Slicer 5.9.0 with libtorch

hi, I am developing a c++ module on Slicer 5.9.0. I have a lot of confusion to use libtorch together with Slicer. I can compile the code but when I call a libtorch function, such as torch::jit::load(path), it crashes without given any error message.

In the past I used an older version Slicer (4.13.0) and it works well with libtorch.

Do you have any success experience to use libtorch with Slicer 5.9.0? I have tried many versions of libtorch but none of them works.

Thanks.

Is this on Linux, and what version of torch? Perhaps you are hitting the ABI issue with torch 2.7?

Thanks for your reply. I am using Ubuntu 20.04 + CUDA 12.8. My CMakeLists.txt sets C++ 17.

I downloaded libtorch from the following link (may need to change number)
https://download.pytorch.org/libtorch/cu126/

I have tried the following libtorch versions:
libtorch-cxx11-abi-shared-with-deps-2.7.0+cu128
libtorch-cxx11-abi-shared-with-deps-1.13.0+cu117
libtorch-cxx11-abi-shared-without-deps-1.13.0+cu117
[libtorch-win-shared-with-deps-2.6.0%2Bcu126

Is there another version I should give a try? Thanks.

I don’t think this works with Slicer, which uses an older glibc then 2.7 and cu128 requires.

I think this is for windows, not linux?

For the rest, someone with more C++ knowledge needs to chime in.

You usually can’t mix and match C++ compiled libraries so it’s not surprising that this crashes. It would be best if you could compile everything from source with the same compiler (i.e. look at compiling libtorch and your other code as a superbuild extension).

But also using Python is the suggested method of accessing torch features. Is there a reason you want to use C++?

Thank you Steve. Because there are a large amount of algorithms were implemented using C++, it is not possible for me to convert the code to Python.

I tried to compile libtorch from source but there are many version conflicts.

You could build a Python wheel that uses the same build environment as PyTorch, which would ensure ABI compatibility. I would recommend this if you want to distribute your solution as a Slicer extension.

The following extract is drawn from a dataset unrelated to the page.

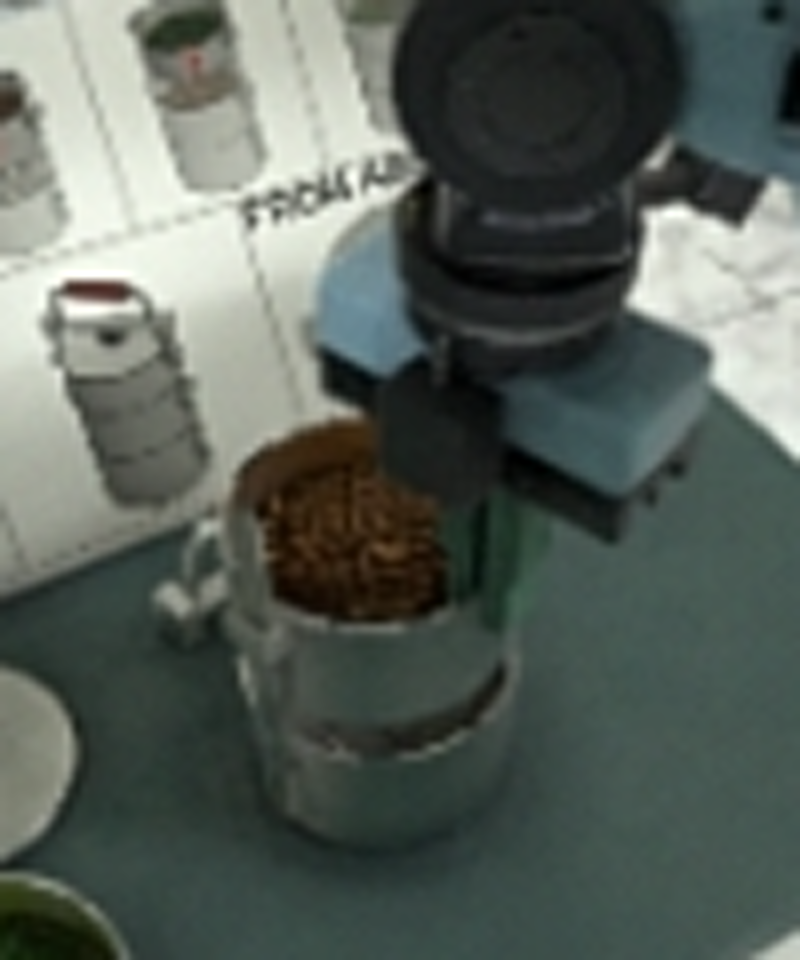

For a custom application, it could be enough to build a standalone version of your software that runs in a separate process. Slicer can launch it using its original startup environment, so there would be no conflict with PyTorch or any other binaries. For non-interactive use cases you can simply pass all inputs as files and fetch output from files. For interactive use cases you can communicate with the started process via web requests (for 3D images or non-time-critical applications) or OpenIGTLink (for real-time processing of image streams). There are examples for all these in existing extensions.